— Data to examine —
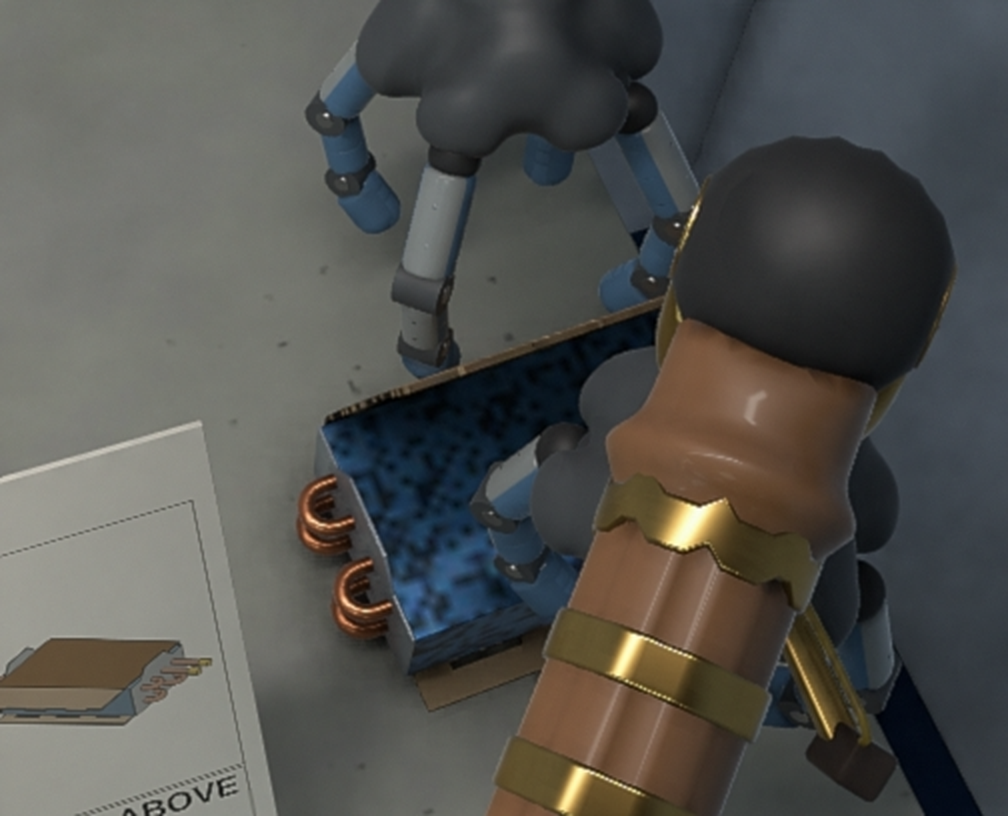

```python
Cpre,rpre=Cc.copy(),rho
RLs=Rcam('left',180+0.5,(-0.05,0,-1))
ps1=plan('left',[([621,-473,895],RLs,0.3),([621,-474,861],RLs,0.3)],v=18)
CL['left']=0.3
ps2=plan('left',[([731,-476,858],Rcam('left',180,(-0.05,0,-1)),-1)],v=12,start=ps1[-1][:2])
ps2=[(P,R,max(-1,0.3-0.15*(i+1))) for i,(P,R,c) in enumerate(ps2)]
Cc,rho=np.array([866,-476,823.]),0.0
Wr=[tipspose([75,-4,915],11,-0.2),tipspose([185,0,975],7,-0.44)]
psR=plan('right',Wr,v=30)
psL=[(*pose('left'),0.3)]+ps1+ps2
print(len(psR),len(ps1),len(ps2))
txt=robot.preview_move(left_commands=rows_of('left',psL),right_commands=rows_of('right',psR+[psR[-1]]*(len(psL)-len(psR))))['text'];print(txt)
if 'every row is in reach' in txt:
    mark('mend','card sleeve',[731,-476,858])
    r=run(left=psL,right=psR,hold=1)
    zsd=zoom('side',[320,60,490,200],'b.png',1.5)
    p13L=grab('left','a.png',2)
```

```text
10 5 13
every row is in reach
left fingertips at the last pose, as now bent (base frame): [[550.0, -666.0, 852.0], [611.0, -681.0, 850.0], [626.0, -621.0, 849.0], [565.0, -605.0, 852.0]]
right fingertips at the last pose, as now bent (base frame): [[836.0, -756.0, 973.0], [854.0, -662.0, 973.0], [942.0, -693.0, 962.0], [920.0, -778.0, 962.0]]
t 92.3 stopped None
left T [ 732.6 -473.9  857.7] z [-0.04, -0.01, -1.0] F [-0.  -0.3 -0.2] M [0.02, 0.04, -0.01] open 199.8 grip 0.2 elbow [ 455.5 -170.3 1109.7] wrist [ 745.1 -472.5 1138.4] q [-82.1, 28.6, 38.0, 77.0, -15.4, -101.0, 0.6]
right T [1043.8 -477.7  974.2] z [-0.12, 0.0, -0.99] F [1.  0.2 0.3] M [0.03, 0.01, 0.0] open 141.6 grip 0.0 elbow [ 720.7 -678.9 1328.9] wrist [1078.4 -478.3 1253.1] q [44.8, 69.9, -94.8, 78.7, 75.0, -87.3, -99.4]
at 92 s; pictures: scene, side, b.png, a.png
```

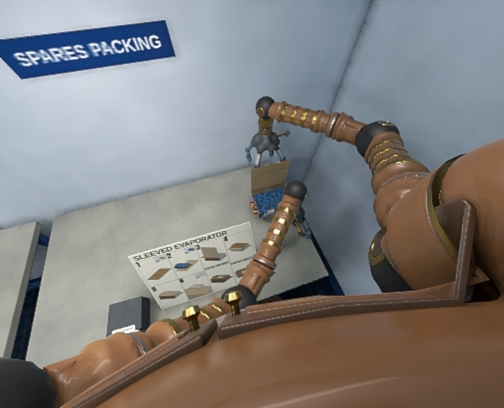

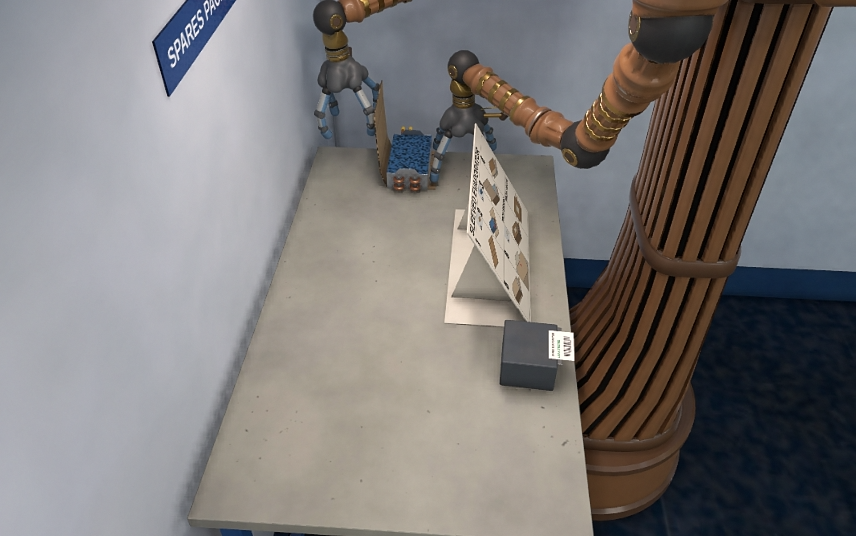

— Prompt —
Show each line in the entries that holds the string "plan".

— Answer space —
ps1=plan('left',[([621,-473,895],RLs,0.3),([621,-474,861],RLs,0.3)],v=18)
ps2=plan('left',[([731,-476,858],Rcam('left',180,(-0.05,0,-1)),-1)],v=12,start=ps1[-1][:2])
psR=plan('right',Wr,v=30)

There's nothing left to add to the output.